JL: What’s key to an indie surviving in today’s marketplace?

JM: You have to have something different and special. You have to have a better mousetrap.

SK: The three things indies need to survive today are a point of difference, funding and a distribution plan.

JL: How do you maintain the excitement in celebrity scents?

CW: It’s not that difficult, the consumer is there. The celebrity fragrance category is 11 years old. And everyone has been saying it won’t last. And last year Justin Beiber had a massively successful launch. And Taylor Swift had a massively successful launch. And we launched Madonna. She has 8.8 million fans she can talk to directly. The most difficult thing—and we didn’t know this then, there wasn’t a category, we educated ourselves—is that the first launch is the one that has to work. If the first one doesn’t work then the second one doesn’t work and there’s a lot of diminishing return. Glow is a great example. It launched 10 years ago and it was a great success and now we have Glowing, which we launched exclusively in Kohl’s and it has this great technology where the bottle lights up when you spray it. But the light only stays on for 12 seconds and people are obsessed with it so they keep spraying and the use up it really fast and they use twice as much.

JL: What was the latest product that wowed you?

SK: I’d have to say the most exciting for me, and I’m a little biased, is the Oribe brand. The products are incredible and the packaging is the first from a hair care brand that really made it cosmetic and beautiful. Everything in hair care is kind of expected and it took the unexpected route. I was jealous.
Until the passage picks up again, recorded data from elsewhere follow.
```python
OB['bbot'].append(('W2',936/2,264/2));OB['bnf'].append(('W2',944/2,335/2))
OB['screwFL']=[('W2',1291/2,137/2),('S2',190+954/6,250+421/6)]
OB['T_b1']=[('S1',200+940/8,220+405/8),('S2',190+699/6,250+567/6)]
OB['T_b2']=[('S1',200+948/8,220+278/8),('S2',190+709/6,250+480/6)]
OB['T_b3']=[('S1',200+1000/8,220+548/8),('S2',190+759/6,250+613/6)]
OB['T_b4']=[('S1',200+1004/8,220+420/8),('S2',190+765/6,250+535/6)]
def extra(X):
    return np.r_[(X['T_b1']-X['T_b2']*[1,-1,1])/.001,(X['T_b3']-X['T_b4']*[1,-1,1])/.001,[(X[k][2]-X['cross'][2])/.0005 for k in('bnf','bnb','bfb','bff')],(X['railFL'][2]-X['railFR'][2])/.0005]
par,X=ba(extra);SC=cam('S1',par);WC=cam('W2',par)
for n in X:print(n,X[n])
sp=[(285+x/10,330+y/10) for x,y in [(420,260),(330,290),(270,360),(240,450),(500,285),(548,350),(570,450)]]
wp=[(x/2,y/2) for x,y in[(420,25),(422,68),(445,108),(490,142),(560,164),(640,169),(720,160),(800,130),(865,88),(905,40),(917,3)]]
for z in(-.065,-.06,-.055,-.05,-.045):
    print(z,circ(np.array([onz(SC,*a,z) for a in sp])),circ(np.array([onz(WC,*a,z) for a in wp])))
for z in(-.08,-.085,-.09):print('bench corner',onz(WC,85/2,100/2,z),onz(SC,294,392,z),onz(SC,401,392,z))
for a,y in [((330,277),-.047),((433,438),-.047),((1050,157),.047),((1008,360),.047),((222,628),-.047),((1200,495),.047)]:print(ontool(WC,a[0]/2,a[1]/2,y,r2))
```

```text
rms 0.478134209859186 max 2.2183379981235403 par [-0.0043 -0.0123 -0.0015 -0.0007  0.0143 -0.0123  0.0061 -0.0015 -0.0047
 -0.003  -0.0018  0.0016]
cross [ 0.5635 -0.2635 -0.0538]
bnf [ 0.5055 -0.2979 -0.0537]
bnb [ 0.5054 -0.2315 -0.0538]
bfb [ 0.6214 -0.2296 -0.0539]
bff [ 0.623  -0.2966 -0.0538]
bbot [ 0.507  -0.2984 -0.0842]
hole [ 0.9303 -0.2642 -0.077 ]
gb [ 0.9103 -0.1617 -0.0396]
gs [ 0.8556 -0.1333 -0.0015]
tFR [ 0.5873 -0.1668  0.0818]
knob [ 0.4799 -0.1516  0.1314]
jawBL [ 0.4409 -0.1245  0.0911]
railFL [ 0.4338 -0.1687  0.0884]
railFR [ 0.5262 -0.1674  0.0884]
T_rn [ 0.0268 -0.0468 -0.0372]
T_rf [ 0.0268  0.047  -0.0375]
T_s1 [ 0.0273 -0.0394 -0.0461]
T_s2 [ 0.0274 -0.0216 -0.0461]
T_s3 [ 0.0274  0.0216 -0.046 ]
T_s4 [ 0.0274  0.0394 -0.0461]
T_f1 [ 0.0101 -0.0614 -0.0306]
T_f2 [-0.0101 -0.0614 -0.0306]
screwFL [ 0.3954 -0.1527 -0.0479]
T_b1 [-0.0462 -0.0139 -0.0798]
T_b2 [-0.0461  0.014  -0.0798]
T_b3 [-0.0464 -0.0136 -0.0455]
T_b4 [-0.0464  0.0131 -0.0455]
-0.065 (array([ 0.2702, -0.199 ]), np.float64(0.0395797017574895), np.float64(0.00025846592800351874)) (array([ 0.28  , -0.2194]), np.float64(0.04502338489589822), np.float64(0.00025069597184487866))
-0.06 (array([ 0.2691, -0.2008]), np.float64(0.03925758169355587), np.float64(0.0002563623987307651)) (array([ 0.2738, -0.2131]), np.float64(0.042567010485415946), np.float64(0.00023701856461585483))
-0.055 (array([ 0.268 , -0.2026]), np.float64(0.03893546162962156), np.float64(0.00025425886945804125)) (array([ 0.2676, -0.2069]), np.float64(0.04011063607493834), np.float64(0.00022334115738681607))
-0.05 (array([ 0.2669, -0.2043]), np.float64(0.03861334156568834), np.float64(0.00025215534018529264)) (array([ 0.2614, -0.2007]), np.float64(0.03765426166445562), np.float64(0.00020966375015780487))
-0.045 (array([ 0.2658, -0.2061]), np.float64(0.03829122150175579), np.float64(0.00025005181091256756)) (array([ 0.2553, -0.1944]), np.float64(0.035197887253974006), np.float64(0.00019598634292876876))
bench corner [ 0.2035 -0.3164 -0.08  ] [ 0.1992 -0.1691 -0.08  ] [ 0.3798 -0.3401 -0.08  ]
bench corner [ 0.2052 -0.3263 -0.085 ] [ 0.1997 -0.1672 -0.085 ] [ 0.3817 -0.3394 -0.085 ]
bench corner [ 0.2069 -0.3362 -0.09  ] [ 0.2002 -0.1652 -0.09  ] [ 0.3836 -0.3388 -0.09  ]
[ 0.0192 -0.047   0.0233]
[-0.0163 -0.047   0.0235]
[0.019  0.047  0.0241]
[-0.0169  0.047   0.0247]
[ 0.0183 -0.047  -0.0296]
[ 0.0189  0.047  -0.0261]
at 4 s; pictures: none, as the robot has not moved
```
JM: I have to toot my own horn and say that when we designed the shampoo for ColorProof…we really created the next generation of PureOlogy. It had new surfactants, new proteins, a very luxurious lather.

DK: Stila’s Beauty Balm. We launched it in Ulta exclusively, it is packaged simply in a silver tube, and it makes you glow. It went to number one. It pleases the consumer with its one-shade-fits-all proposition and it delivered value.

CW: Salon Hansen’s Salon Effects is a phenomenal product. It wowed me. The creativity! It’s not just a color.